Sobre o abuso cada vez mais descarado de ultrassonografias na gravidez:

Não existe NENHUMA base científica para justificar essa barbárie ultrassônica. Isso é uma mistura de capitalismo abusivo com ignorância ancorada na insegurança. Esta insegurança, por sua vez, é produzida pela cultura e amplificada pelo discurso médico, porque os médicos se fortalecem e empoderam quanto mais alienada e assustada estiver uma gestante.

Todos ganham: médicos, clínicas, especialistas, enfermeiras, hospitais, indústria farmacêutica e de equipamentos (a que mais lucra) e a medicina como biopoder. Só perdem mães, bebês e a sociedade. Justo, não lhes parece?

É um absurdo. Cada vez que um médico chefe ou um gestor estabelece esse protocolo insensato e sem embasamento o seu Toshiba e o seu Siemens abrem uma garrafa de Champagne Moet Chandon e caem na gargalhada.

Quando uma mulher chora ao ver seu bebê no aparelho de ultrassom ela quase sempre chora de alívio, e não de emoção. O trabalho de destruir sua autoconfiança como mulher e gestante a leva a depender das máquinas para construir uma segurança que a medicina e a cultura retiram dela.

Peço licença para fazer uma analogia: Se houvesse um leite que fosse absolutamente igual ao leite materno sem NENHUMA diferença entre as composições, acreditas que não faria diferença alguma entre essa variedade e a natural?

Existe muito mais do que um exame em qualquer exame. Um exame, assim como o ato de amamentar carregam significados que extrapolam sua operacionalidade. Eles agem no simbólico, ultrapassando os limites de sua ação física e funcional. Dar uma mamadeira e fazer ecografias simbolizam a defectividade essencial da mulher, que precisará dos recursos outros (a tecnologia) para dar conta de suas questões fisiológicas de gestar e maternar. Esses símbolos REFORÇAM a imagem diminutiva da mulher na cultura por colocá-la como essencialmente incompetente para dar contas, por si mesma, dos seus desafios de mulher.

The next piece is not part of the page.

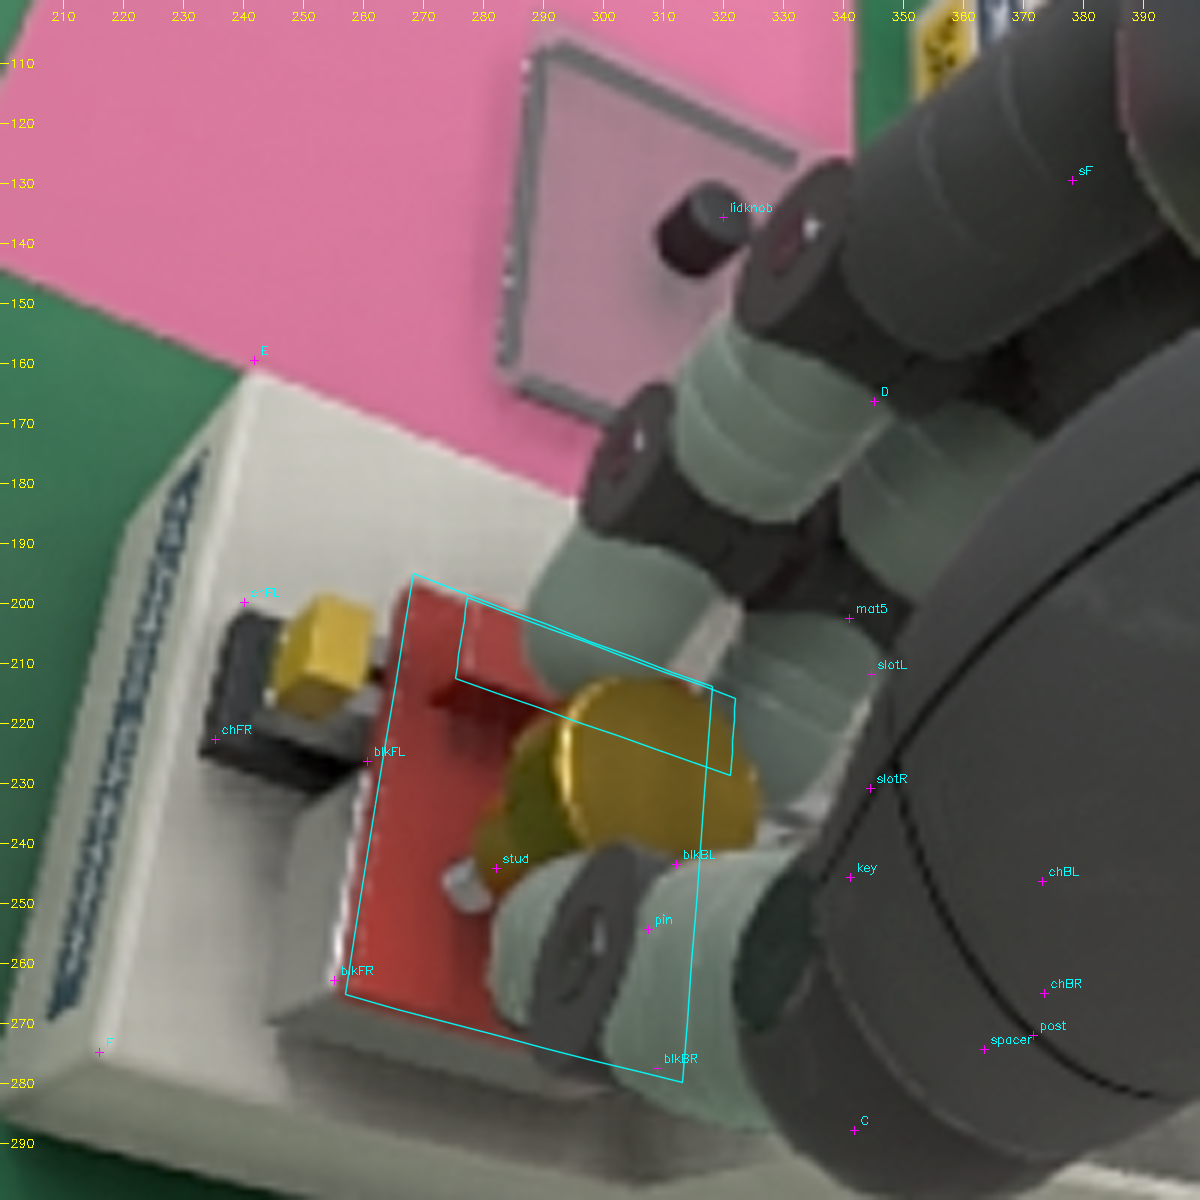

Não se trata de permitir ou não a realização de um exame. Nesse aspecto é igual ao abuso de cesarianas. É óbvio que existem malefícios nesses abusos e que precisam ser criticados à exaustão, mas ainda prefiro mulheres livres para tomar decisões erradas e tolas (na minha perspectiva e na da ciência). O texto não tangencia a questão de cercear escolhas, mas infere que essa “escolha” NUNCA é totalmente livre e sofre condicionamento da cultura e do médico enquanto significante. E este médico tem muito a lucrar com isso, por esta razão estas opções tem aspectos éticos relevantes.

Uma ultrassonografia expropria simbolicamente a gestação de uma mulher ao colocar esta relação intermediada por uma máquina. Tudo o que ocorre depois disso é marcado por essa intervenção invasiva, em maior ou menor grau.

O discurso médico é a tradução da visão de mundo da medicina ocidental contemporânea com a qual convivemos. Mesmo sendo diverso e plural não é difícil traçar uma linha que nos conduz à fala da Medicina na cultura. O mesmo e pode dizer do discurso jurídico ou político.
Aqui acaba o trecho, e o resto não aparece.